India's young bowling attack was hammered by centurion Josh Inglis, taking Australia to a dominant 208/3 in Visakhapatnam on Thursday.
New skipper Suryakumar Yadav's decision to bowl first on a batting featherbed turned out to be a nightmare for the inexperienced bowling unit in the first T20I. En route to his 50-ball 110, Inglis hit as many as eight sixes -- half a dozen of them off googly bowler Ravi Bishnoi.
The century, his first across international formats, came off 47 balls and there were 11 boundaries as well, including an audacious reverse sweep and and an arrogant slash over point off pacer Arshdeep Singh (0/41 in 4 overs).
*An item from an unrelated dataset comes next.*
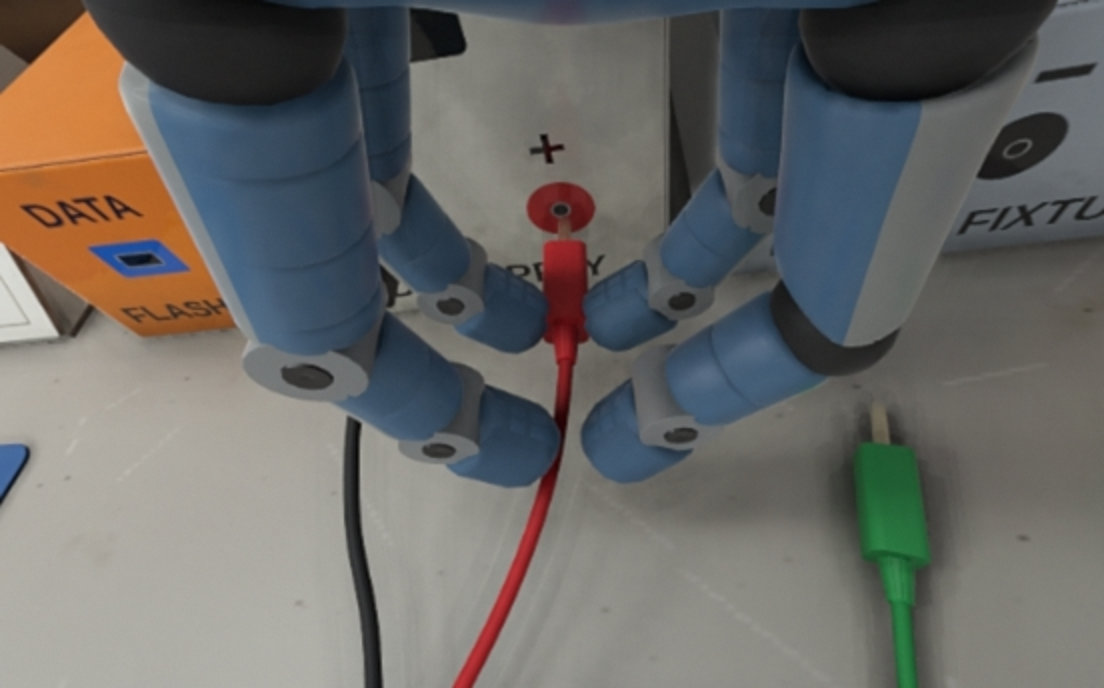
Only Mukesh Kumar (0/29 in 4 overs) held his own amid onslaught from both ends.
The stockily built keeper-batter, brimming with confidence of an altogether different level, took a special liking for Bishnoi (1/54 in 4 overs), who for the first time looked exposed due to his one-dimensional skill-set of consistently bowling fast googlies, with an occasional straighter one slipped in between.
Inglis had the seasoned Steve Smith (52 off 41 balls) for company as the former skipper kept nudging and pushing apart from his eight boundaries in a stand of 130, dominated by the junior partner.
Prasidh Krishna (1/50 in 4 overs), who travelled around with the World Cup squad for a month, clearly didn't find any rhythm as it was Smith, who first creamed him for successive boundaries and then when his end was changed by Suryakumar, the fate didn't change as he was hit for three fours and a six by Inglis, who went on a rampage.
In fact, it was Bishnoi who drew the first blood getting Matthew Short cleaned up with a straighter one but then Inglis devised a plan that worked wonderfully well for him.
Knowing that Bishnoi primarily bowls fast googlies or just pushes one with the angle, he just moved away from stumps, hitting him over extra cover, leave aside pulling those half-trackers into the mid-wicket stands.
There were slog sweeps to fuller deliveries and Bishnoi looked out of sorts on a day when Yuzvendra Chahal, smarting after an unceremonious omission from T20I squad, took six wickets for Haryana in the Vijay Hazare Trophy, the national one-day championship.
Having been used to a stellar bowling show through the better part of the World Cup, the pasting that this second-string attack received from Australia must have shaken the likes of Bishnoi and Krishna, both of whom had 'half-centuries' to their names, albeit of a different kind.